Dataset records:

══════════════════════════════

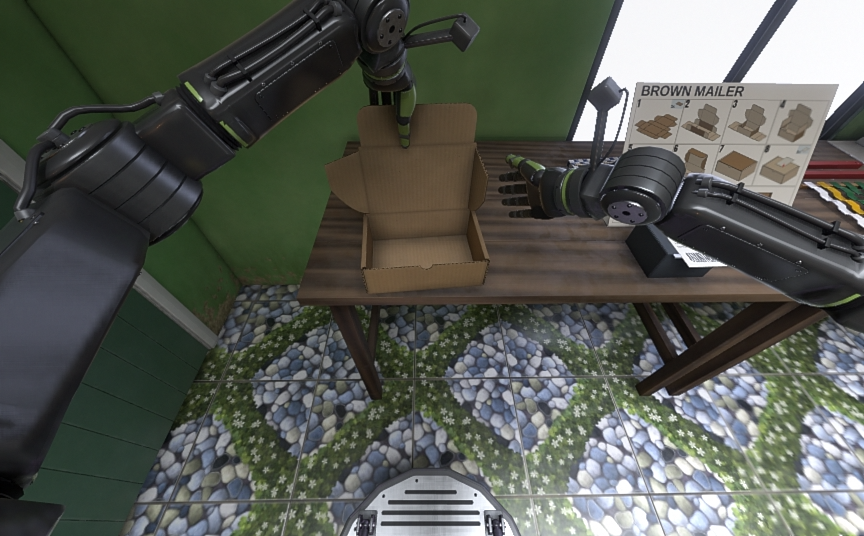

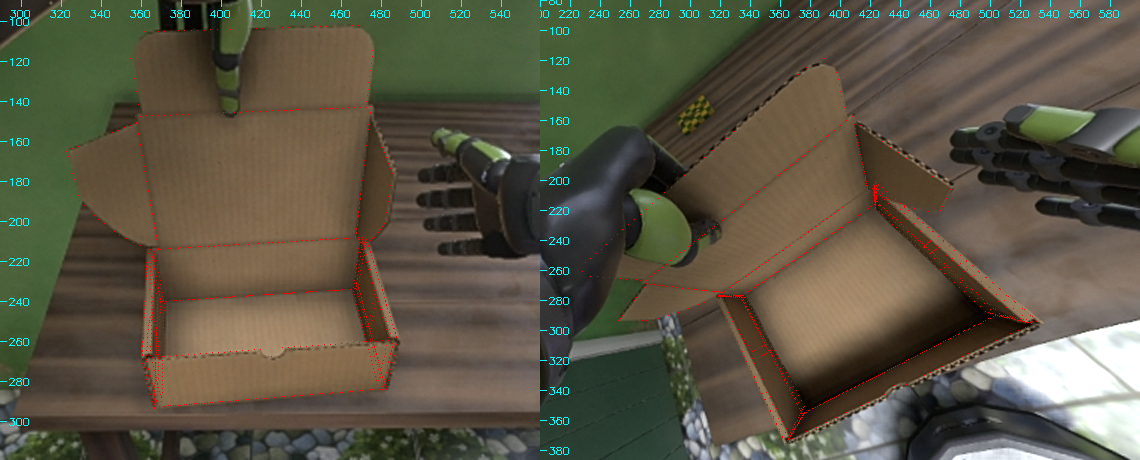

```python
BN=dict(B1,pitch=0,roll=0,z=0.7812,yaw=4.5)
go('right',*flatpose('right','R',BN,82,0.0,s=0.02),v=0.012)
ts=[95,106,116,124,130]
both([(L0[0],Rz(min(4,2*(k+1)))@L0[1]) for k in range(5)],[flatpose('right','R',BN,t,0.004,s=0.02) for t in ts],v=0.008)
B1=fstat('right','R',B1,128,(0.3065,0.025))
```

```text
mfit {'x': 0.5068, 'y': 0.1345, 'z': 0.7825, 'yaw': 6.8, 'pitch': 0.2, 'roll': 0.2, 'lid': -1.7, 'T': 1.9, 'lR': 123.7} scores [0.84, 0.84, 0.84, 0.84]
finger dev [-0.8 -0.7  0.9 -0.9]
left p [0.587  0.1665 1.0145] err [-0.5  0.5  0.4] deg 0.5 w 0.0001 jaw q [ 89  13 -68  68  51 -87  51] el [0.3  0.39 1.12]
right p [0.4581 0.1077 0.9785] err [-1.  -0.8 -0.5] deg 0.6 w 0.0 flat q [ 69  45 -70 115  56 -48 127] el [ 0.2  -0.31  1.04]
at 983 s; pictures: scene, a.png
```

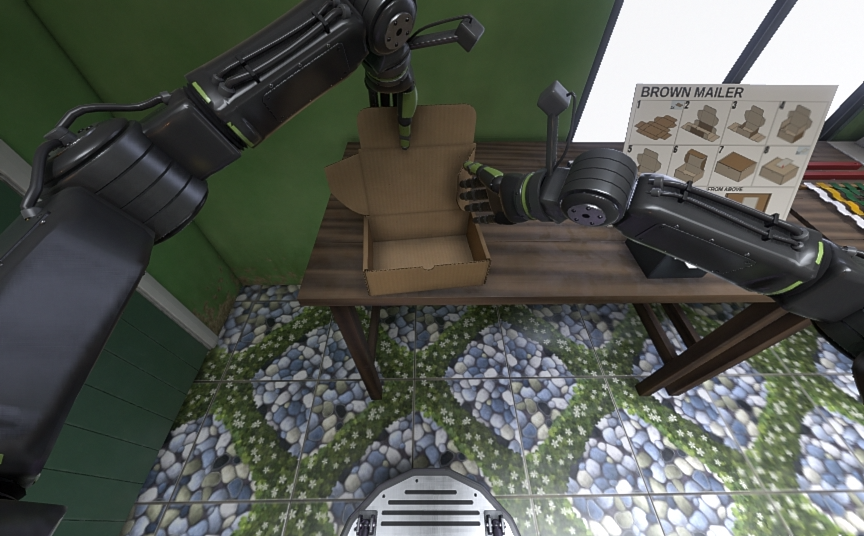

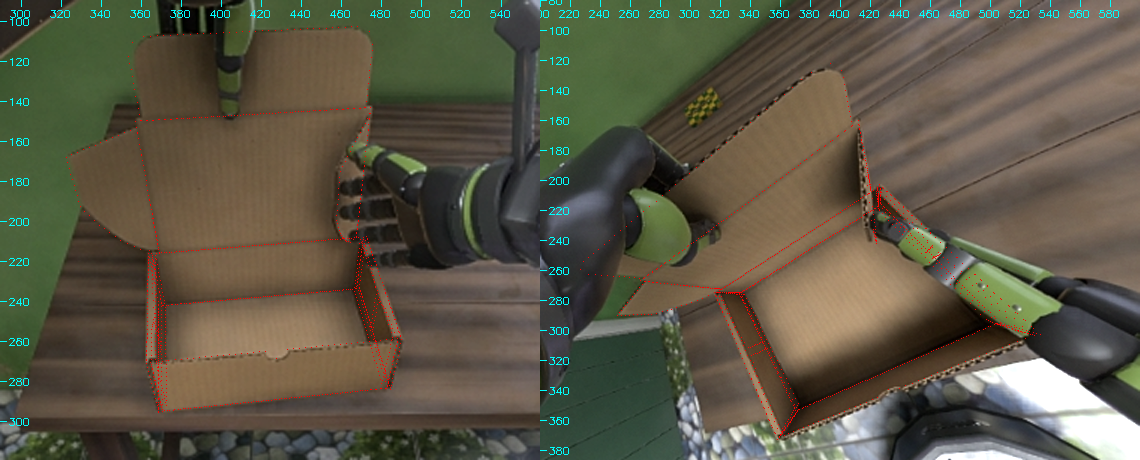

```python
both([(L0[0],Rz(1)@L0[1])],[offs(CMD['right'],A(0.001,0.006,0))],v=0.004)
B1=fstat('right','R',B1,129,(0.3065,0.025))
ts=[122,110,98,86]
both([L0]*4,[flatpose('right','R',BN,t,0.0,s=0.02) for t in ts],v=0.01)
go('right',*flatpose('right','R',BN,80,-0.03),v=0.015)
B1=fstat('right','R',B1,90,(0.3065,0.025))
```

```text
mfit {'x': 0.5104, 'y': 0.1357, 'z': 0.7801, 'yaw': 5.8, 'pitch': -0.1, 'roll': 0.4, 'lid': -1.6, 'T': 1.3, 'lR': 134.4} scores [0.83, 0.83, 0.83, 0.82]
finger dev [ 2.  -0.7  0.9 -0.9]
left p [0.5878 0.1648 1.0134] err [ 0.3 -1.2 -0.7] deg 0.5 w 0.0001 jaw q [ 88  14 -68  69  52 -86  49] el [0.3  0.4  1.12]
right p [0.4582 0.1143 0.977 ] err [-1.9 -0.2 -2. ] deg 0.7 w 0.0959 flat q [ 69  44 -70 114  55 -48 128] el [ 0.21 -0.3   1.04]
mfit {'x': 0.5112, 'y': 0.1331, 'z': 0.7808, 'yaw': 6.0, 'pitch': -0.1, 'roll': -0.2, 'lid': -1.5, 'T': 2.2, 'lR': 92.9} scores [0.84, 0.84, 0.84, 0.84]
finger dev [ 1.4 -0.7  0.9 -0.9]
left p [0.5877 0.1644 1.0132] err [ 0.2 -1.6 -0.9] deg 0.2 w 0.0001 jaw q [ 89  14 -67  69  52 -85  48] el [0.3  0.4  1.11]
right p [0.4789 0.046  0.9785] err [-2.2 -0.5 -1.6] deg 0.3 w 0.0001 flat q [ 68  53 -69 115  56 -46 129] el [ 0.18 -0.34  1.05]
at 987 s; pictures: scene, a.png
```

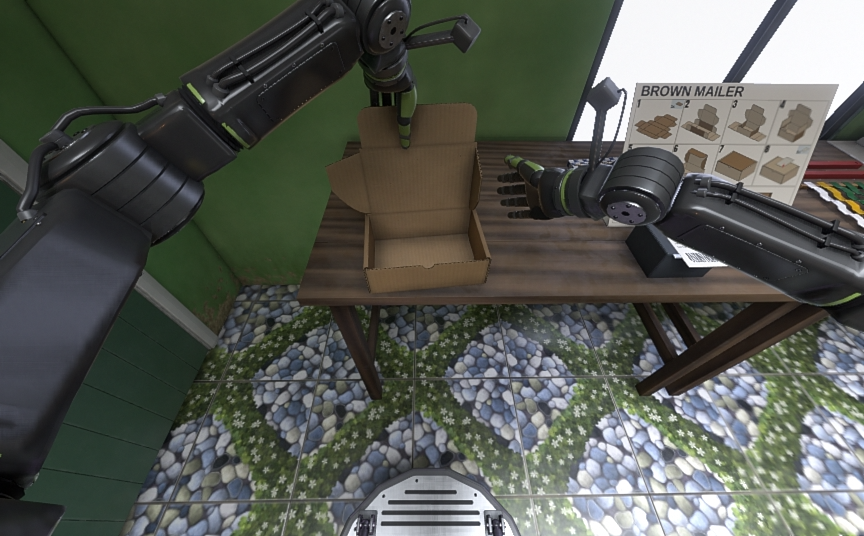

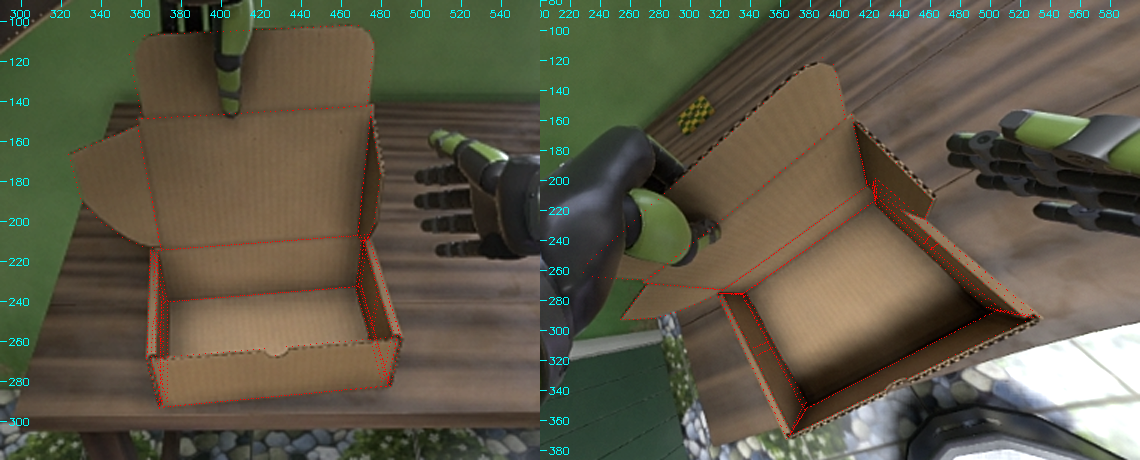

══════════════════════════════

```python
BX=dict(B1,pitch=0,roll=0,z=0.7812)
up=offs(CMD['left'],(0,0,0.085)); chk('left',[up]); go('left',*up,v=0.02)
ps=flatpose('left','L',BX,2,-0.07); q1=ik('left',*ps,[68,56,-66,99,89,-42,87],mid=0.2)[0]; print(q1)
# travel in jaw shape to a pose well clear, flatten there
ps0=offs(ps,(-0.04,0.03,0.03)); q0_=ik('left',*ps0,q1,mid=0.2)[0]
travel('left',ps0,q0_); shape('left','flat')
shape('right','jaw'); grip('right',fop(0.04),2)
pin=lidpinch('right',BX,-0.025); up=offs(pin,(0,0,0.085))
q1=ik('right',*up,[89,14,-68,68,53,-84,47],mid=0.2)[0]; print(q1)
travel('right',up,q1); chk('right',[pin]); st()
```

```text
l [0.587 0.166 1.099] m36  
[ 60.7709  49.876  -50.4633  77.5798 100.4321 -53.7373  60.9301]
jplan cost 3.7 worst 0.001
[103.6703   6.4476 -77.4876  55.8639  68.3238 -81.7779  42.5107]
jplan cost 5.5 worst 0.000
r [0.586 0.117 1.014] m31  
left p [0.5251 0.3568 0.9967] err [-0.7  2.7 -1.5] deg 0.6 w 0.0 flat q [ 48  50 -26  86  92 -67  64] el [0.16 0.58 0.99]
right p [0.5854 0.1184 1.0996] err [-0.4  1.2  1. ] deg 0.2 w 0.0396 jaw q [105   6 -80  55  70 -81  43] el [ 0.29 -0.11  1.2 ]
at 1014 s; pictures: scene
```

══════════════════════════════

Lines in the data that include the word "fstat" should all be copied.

B1=fstat('right','R',B1,128,(0.3065,0.025))
B1=fstat('right','R',B1,129,(0.3065,0.025))
B1=fstat('right','R',B1,90,(0.3065,0.025))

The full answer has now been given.